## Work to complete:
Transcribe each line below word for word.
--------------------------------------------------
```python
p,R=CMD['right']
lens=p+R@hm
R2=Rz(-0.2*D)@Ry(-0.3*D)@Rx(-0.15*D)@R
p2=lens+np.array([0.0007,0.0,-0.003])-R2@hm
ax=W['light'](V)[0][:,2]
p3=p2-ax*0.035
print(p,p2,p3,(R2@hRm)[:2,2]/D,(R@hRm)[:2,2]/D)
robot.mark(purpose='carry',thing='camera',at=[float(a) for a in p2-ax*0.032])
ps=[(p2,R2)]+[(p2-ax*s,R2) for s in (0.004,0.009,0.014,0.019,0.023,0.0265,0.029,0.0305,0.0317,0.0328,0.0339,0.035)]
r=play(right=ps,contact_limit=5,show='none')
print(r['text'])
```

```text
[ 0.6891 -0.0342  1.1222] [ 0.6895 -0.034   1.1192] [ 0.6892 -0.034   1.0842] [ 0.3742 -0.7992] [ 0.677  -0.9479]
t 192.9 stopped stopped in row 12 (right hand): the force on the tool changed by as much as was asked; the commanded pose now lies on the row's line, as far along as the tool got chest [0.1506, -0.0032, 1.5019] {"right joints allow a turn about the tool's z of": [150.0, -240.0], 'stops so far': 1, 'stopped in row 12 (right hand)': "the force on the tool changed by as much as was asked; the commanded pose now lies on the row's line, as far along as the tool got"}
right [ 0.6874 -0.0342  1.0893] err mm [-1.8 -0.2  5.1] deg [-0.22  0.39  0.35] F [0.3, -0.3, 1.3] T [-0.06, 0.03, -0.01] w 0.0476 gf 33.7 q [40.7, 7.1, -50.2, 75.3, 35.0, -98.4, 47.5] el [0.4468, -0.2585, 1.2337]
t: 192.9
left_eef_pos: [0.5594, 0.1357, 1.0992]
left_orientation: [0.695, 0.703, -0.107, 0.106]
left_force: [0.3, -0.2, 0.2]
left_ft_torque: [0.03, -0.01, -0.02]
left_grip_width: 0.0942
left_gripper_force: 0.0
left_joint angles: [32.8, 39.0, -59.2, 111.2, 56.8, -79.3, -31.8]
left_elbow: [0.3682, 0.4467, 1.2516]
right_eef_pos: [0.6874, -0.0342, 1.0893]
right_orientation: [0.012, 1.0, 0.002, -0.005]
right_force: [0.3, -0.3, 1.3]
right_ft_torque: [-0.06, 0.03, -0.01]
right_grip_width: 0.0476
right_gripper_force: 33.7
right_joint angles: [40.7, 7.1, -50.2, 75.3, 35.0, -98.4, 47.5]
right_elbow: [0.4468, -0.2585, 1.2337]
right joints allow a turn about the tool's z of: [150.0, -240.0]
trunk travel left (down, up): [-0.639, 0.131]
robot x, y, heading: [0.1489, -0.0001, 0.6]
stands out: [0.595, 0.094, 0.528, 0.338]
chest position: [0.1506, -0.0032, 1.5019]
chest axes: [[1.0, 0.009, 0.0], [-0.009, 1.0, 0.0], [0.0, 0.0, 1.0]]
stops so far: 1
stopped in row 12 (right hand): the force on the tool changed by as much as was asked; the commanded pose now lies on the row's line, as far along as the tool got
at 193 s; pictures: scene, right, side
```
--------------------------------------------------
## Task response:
```python
p,R=CMD['right']
lens=p+R@hm
R2=Rz(-0.2*D)@Ry(-0.3*D)@Rx(-0.15*D)@R
p2=lens+np.array([0.0007,0.0,-0.003])-R2@hm
ax=W['light'](V)[0][:,2]
p3=p2-ax*0.035
print(p,p2,p3,(R2@hRm)[:2,2]/D,(R@hRm)[:2,2]/D)
robot.mark(purpose='carry',thing='camera',at=[float(a) for a in p2-ax*0.032])
ps=[(p2,R2)]+[(p2-ax*s,R2) for s in (0.004,0.009,0.014,0.019,0.023,0.0265,0.029,0.0305,0.0317,0.0328,0.0339,0.035)]
r=play(right=ps,contact_limit=5,show='none')
print(r['text'])
```

```text
[ 0.6891 -0.0342  1.1222] [ 0.6895 -0.034   1.1192] [ 0.6892 -0.034   1.0842] [ 0.3742 -0.7992] [ 0.677  -0.9479]
t 192.9 stopped stopped in row 12 (right hand): the force on the tool changed by as much as was asked; the commanded pose now lies on the row's line, as far along as the tool got chest [0.1506, -0.0032, 1.5019] {"right joints allow a turn about the tool's z of": [150.0, -240.0], 'stops so far': 1, 'stopped in row 12 (right hand)': "the force on the tool changed by as much as was asked; the commanded pose now lies on the row's line, as far along as the tool got"}
right [ 0.6874 -0.0342  1.0893] err mm [-1.8 -0.2  5.1] deg [-0.22  0.39  0.35] F [0.3, -0.3, 1.3] T [-0.06, 0.03, -0.01] w 0.0476 gf 33.7 q [40.7, 7.1, -50.2, 75.3, 35.0, -98.4, 47.5] el [0.4468, -0.2585, 1.2337]
t: 192.9
left_eef_pos: [0.5594, 0.1357, 1.0992]
left_orientation: [0.695, 0.703, -0.107, 0.106]
left_force: [0.3, -0.2, 0.2]
left_ft_torque: [0.03, -0.01, -0.02]
left_grip_width: 0.0942
left_gripper_force: 0.0
left_joint angles: [32.8, 39.0, -59.2, 111.2, 56.8, -79.3, -31.8]
left_elbow: [0.3682, 0.4467, 1.2516]
right_eef_pos: [0.6874, -0.0342, 1.0893]
right_orientation: [0.012, 1.0, 0.002, -0.005]
right_force: [0.3, -0.3, 1.3]
right_ft_torque: [-0.06, 0.03, -0.01]
right_grip_width: 0.0476
right_gripper_force: 33.7
right_joint angles: [40.7, 7.1, -50.2, 75.3, 35.0, -98.4, 47.5]
right_elbow: [0.4468, -0.2585, 1.2337]
right joints allow a turn about the tool's z of: [150.0, -240.0]
trunk travel left (down, up): [-0.639, 0.131]
robot x, y, heading: [0.1489, -0.0001, 0.6]
stands out: [0.595, 0.094, 0.528, 0.338]
chest position: [0.1506, -0.0032, 1.5019]
chest axes: [[1.0, 0.009, 0.0], [-0.009, 1.0, 0.0], [0.0, 0.0, 1.0]]
stops so far: 1
stopped in row 12 (right hand): the force on the tool changed by as much as was asked; the commanded pose now lies on the row's line, as far along as the tool got
at 193 s; pictures: scene, right, side
```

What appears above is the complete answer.